Zwar wird geschildert, wie es zu der gefährlichen Lage kam, doch die Folge wird als in der Erzählung gegenwärtig, und zwar kontrafaktisch gegenwärtig, dargestellt, ebenso die Bedingung:
"war so hoch mit Asche bedeckt, dass ein Ausgang nicht mehr möglich wäre, wenn man länger blieb. Das irreale Gefüge wird nicht aus der Sicht ex post als vergangen irreal, sondern in der Schilderung als gegenwärtig irreal beschrieben. Man beachte die folgenden Verben im hist. Präsens, während die Verben zuvor im Perf. / Impf. standen. Ein "dramatischer" Wechsel mag sich bereits in der Hypoth. Periode vollzogen haben.

c) Irrealis der Vergangenheit scheidet aus formalen Gründen aus!
Ein irr. Konditionalgefüge bleibt in Abh. von einem konj. Nebensatz unverändert, sofern nicht der bekannte Ersatz Konj. Plq. Aktiv -> urus fuerim (bei Ind. Fragesatz auch nach CT fuissem) stattfindet.
ein " si fuisset, negatus esset" wäre möglich gewesen, da eine Folge natürlich nur gleichzeitg/nachzeitig sein kann, aber ein Zustand der Vorvergangenheit gut mit einer unwirklichen Folge der Vergangenheit kombiniert werden kann, bloß dass sich dies im L formal beides im Tempus Plq. trifft. Es gibt auch Stellen mit Plq. in der Apodosis, und zwar abh. von einem Präsens.

Ein Irr der Vergangenheit im Imperf ist selten und hier auszuschließen.

d) Pot. der Verg. scheidet ebenso aus, da er klassisch oder nachklassisch kaum existent ist und die Verben keine Möglichkeit implizieren. Ein " nicht hinaus gehen konnten" hat im D ein phraseologisch Modalverb.

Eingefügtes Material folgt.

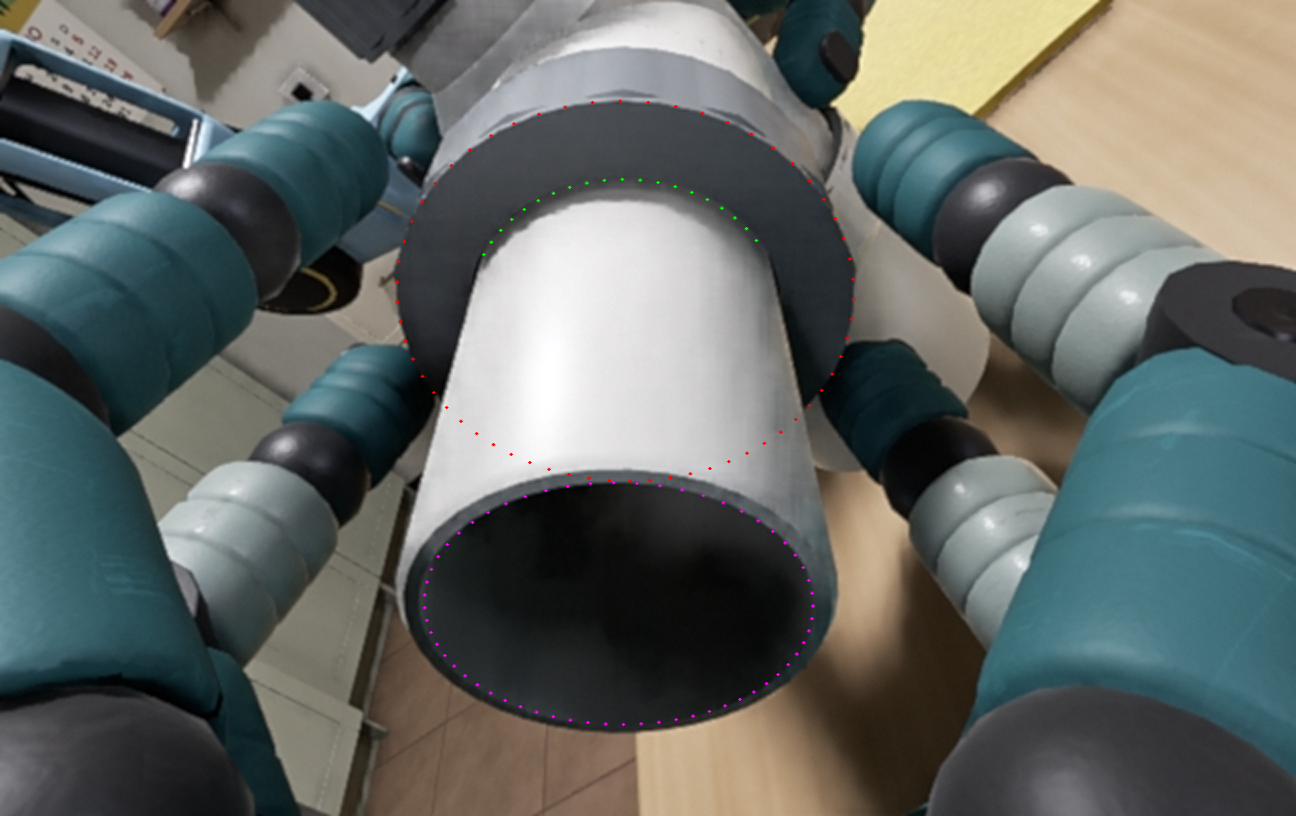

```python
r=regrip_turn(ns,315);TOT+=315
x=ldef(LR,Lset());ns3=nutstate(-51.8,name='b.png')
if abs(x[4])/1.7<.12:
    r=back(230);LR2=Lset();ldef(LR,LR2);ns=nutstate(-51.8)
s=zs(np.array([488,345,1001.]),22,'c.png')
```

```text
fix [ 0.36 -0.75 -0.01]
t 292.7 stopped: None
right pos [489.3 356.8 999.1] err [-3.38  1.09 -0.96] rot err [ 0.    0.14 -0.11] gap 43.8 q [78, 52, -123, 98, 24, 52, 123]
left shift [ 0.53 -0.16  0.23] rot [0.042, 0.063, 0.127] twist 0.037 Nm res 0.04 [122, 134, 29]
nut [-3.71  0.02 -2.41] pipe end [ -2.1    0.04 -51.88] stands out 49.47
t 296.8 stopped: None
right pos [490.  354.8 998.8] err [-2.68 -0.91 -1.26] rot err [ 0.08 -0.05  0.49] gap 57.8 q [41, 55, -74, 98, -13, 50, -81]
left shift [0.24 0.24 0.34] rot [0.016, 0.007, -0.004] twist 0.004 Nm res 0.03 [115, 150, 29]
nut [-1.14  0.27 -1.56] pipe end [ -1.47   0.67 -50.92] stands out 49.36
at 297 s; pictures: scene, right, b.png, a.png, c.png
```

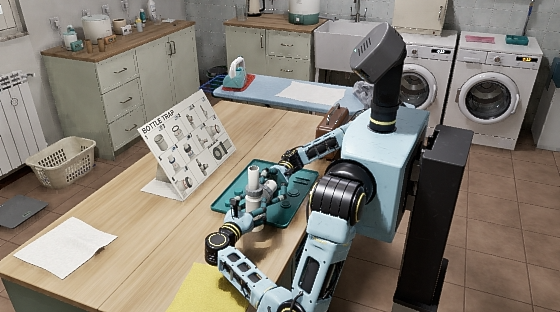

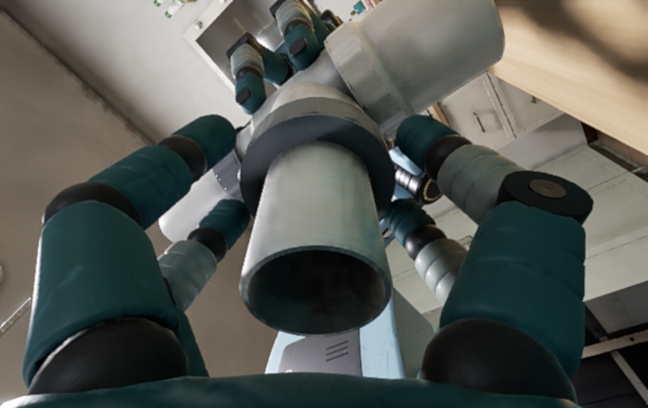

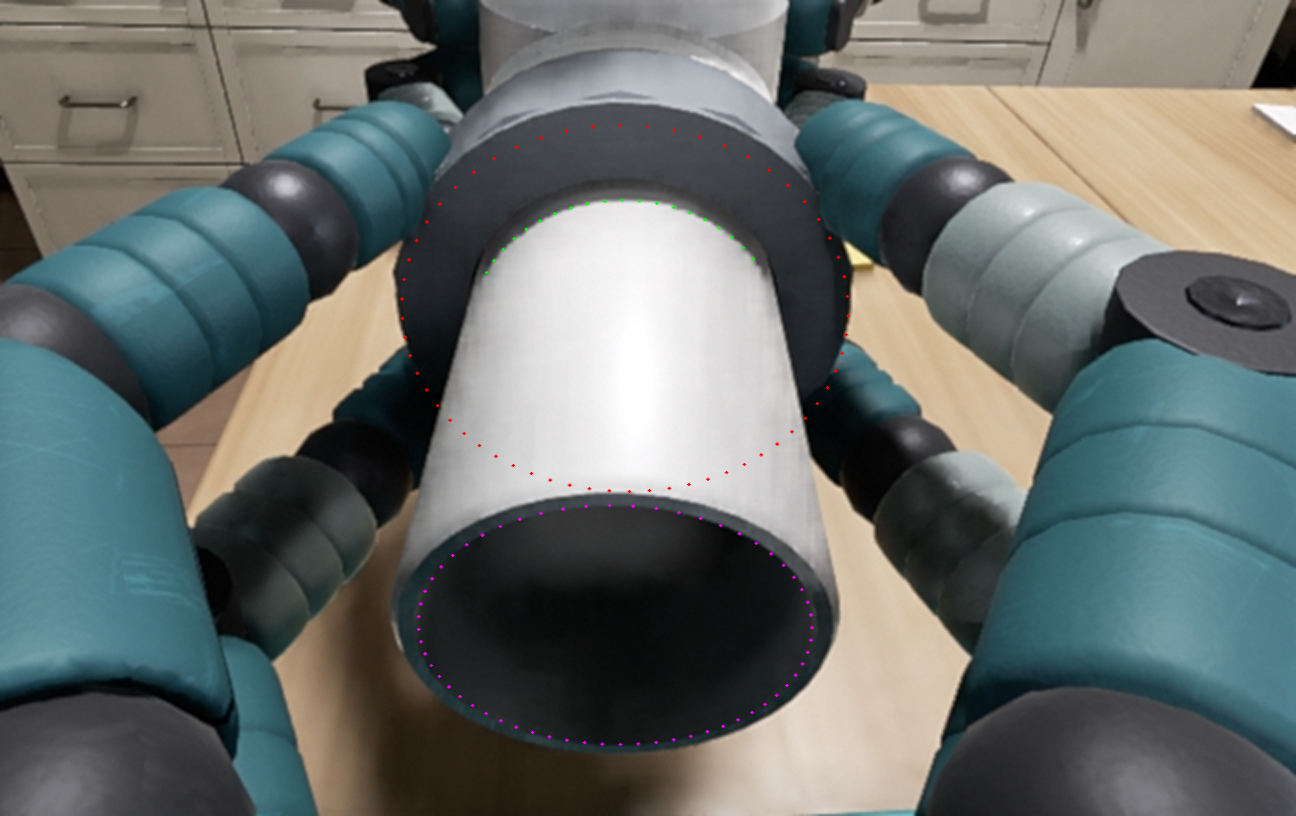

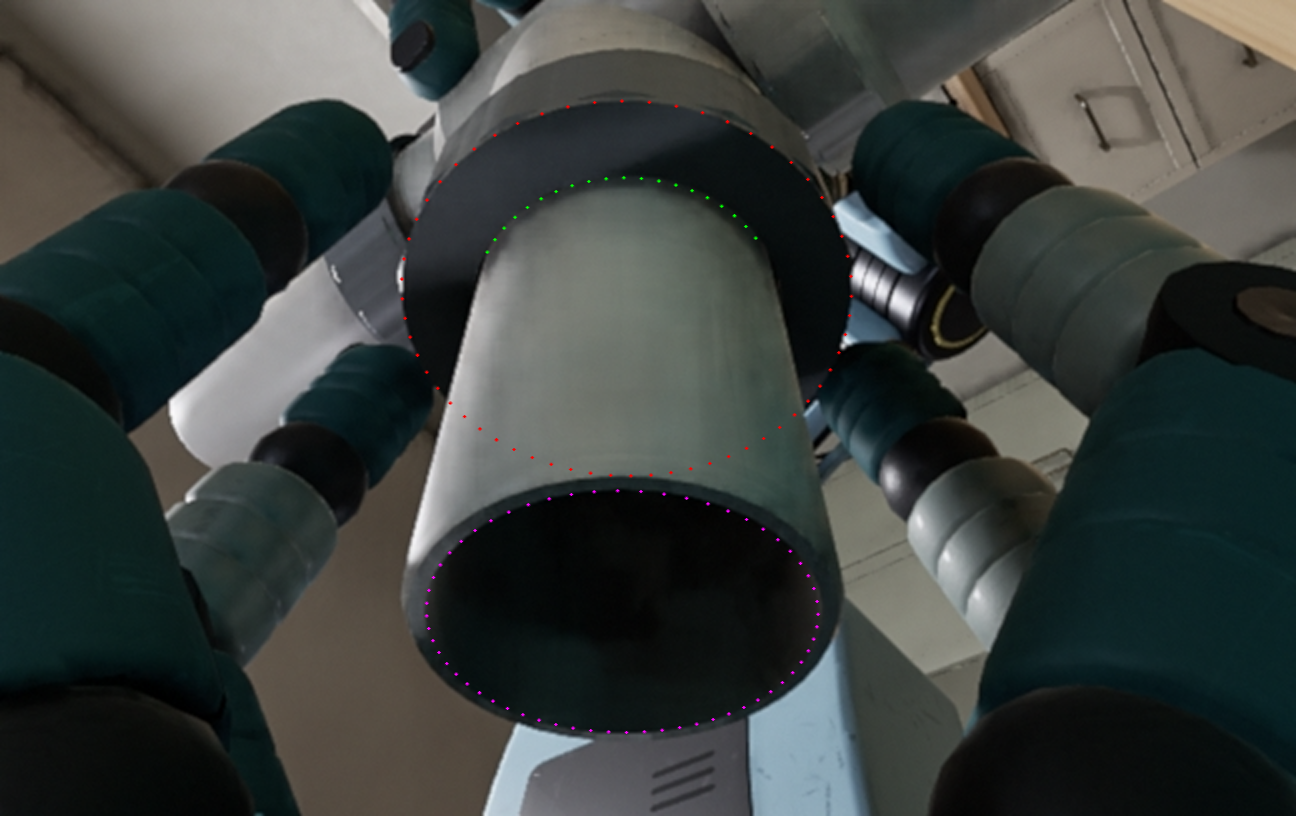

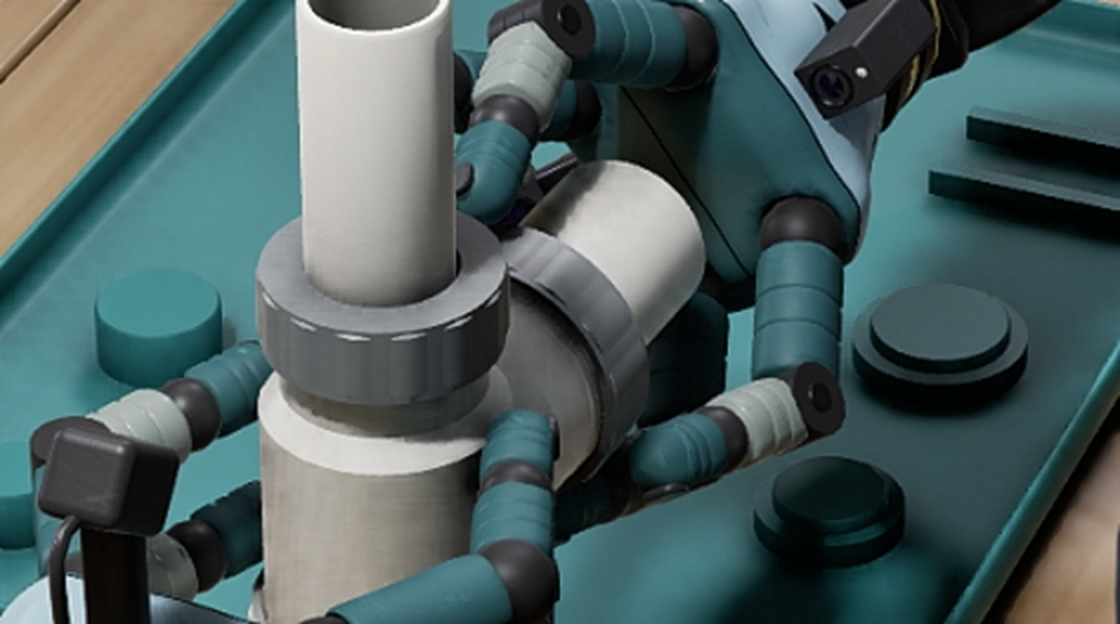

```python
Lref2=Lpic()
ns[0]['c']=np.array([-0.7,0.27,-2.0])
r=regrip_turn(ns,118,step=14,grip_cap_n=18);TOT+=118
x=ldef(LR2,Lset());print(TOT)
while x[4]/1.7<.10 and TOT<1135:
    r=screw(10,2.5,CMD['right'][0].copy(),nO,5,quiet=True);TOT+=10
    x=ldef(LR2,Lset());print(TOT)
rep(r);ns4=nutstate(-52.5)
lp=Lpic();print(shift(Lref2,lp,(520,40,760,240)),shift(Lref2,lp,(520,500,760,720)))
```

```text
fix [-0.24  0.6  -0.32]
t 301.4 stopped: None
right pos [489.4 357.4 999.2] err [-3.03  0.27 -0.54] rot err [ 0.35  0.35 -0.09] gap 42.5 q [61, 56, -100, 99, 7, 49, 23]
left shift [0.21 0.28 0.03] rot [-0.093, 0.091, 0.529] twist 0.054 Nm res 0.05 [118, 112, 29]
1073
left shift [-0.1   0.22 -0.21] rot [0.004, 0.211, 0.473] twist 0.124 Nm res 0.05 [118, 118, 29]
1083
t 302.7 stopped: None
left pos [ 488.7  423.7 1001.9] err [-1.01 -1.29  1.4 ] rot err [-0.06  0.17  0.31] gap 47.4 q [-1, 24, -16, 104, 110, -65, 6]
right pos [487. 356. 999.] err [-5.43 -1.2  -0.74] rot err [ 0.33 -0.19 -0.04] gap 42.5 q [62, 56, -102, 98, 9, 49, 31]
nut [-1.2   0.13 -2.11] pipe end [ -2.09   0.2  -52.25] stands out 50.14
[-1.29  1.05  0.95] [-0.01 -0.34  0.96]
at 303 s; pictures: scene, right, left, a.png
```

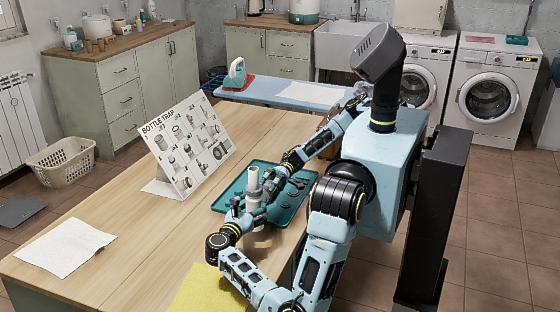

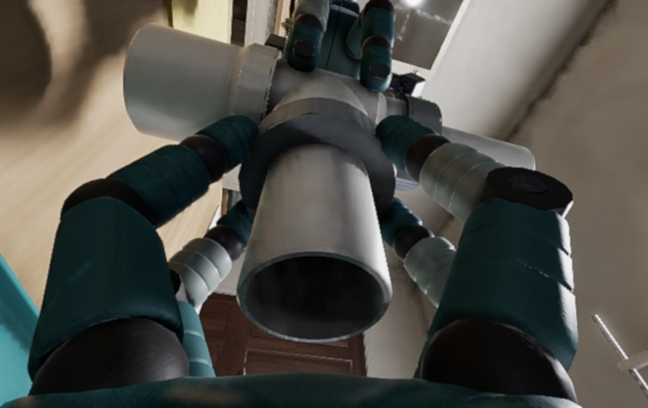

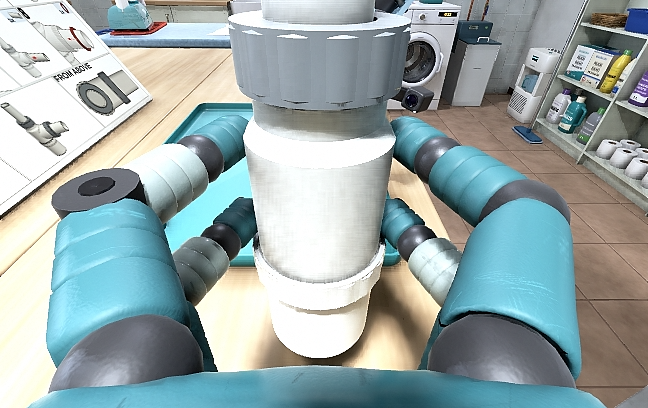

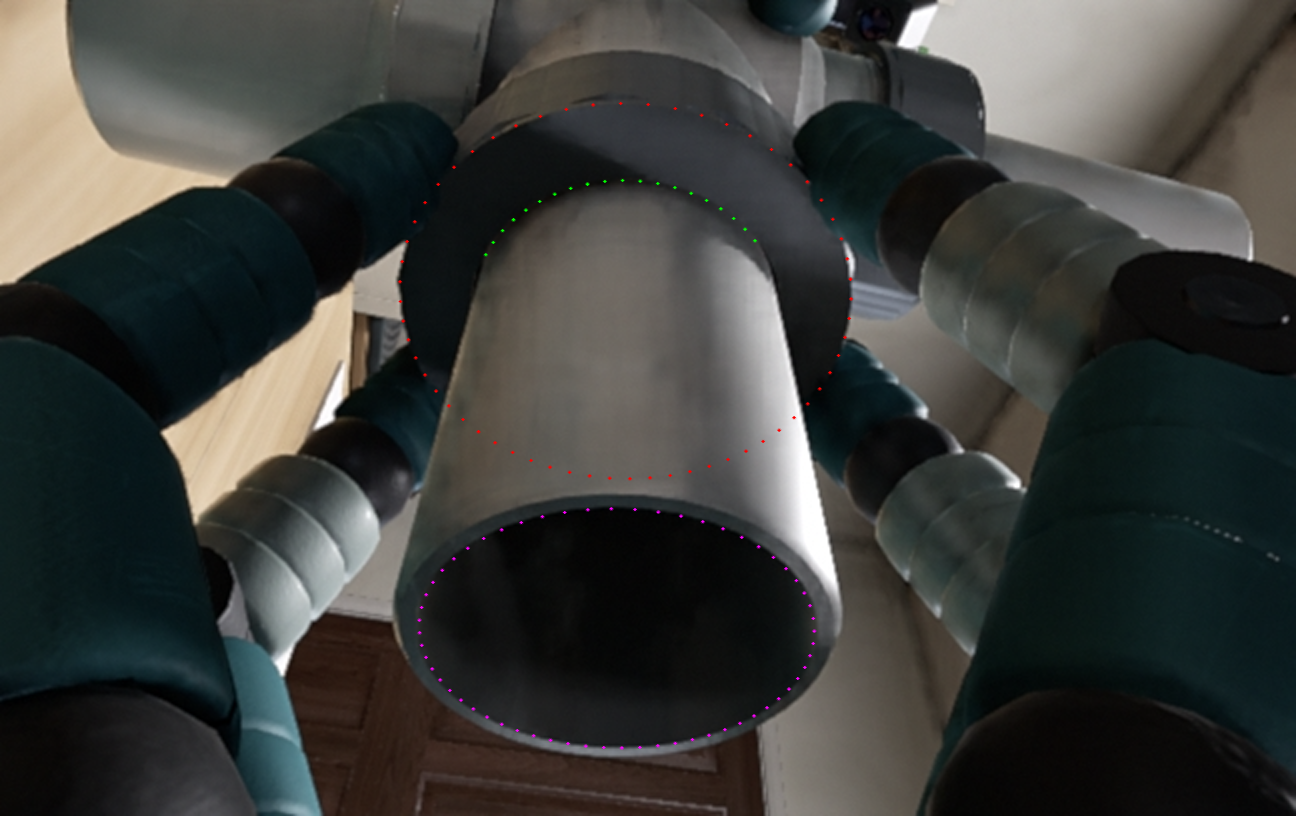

e) Ein Indikativ Imperf./ (Perf.)/Plusquamperfekt in irrealer Bedeutung (!) gäbe natürlich auch ein negaretur, aber dieses Phänomen ist meist nur in Fällen zu finden, wo ein oportuit, potuit, eine Coniugation Periphrastica Activa oder ein nur im D irrealer Fall wie paene ... vorliegt.